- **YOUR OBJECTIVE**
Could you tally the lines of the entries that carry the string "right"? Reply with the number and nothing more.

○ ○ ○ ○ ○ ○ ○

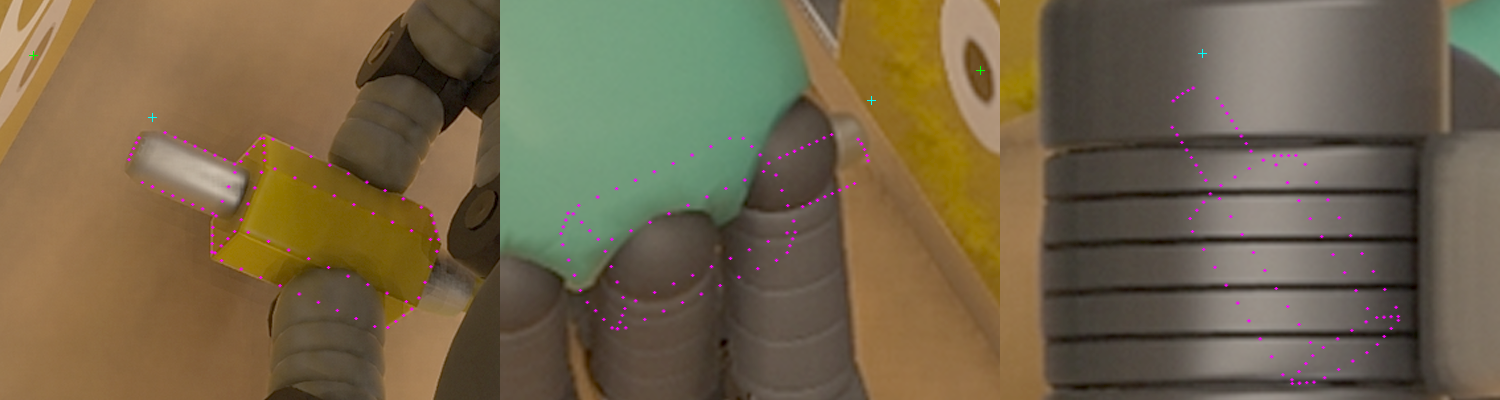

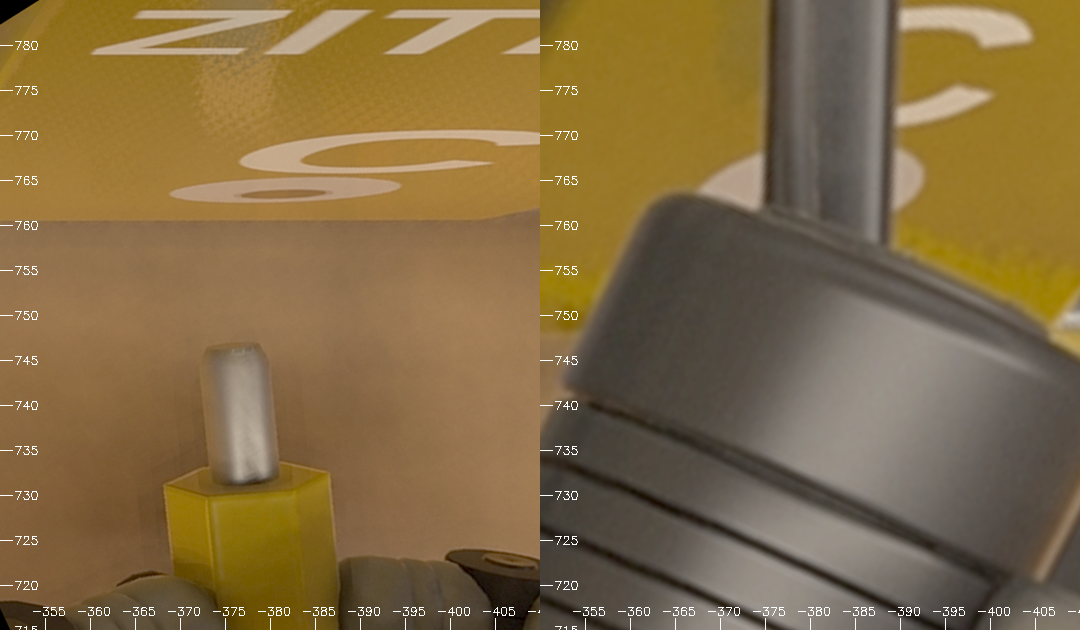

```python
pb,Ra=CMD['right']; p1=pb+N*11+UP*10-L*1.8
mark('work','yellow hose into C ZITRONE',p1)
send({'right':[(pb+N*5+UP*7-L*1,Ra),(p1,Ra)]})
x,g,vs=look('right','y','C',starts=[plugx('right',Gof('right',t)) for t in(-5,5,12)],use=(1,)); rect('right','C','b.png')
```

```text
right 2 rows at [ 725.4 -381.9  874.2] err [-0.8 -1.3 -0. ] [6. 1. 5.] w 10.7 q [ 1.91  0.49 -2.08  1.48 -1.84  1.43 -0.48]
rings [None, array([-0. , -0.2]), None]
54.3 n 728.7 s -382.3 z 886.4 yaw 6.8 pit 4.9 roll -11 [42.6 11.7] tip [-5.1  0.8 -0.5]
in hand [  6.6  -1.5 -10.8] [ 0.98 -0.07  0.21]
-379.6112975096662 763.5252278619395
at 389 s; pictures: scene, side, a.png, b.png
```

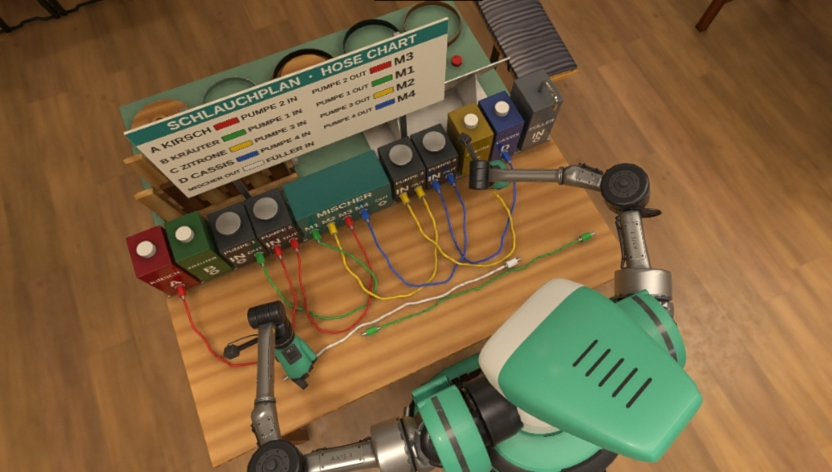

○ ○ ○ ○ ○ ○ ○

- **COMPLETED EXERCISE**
4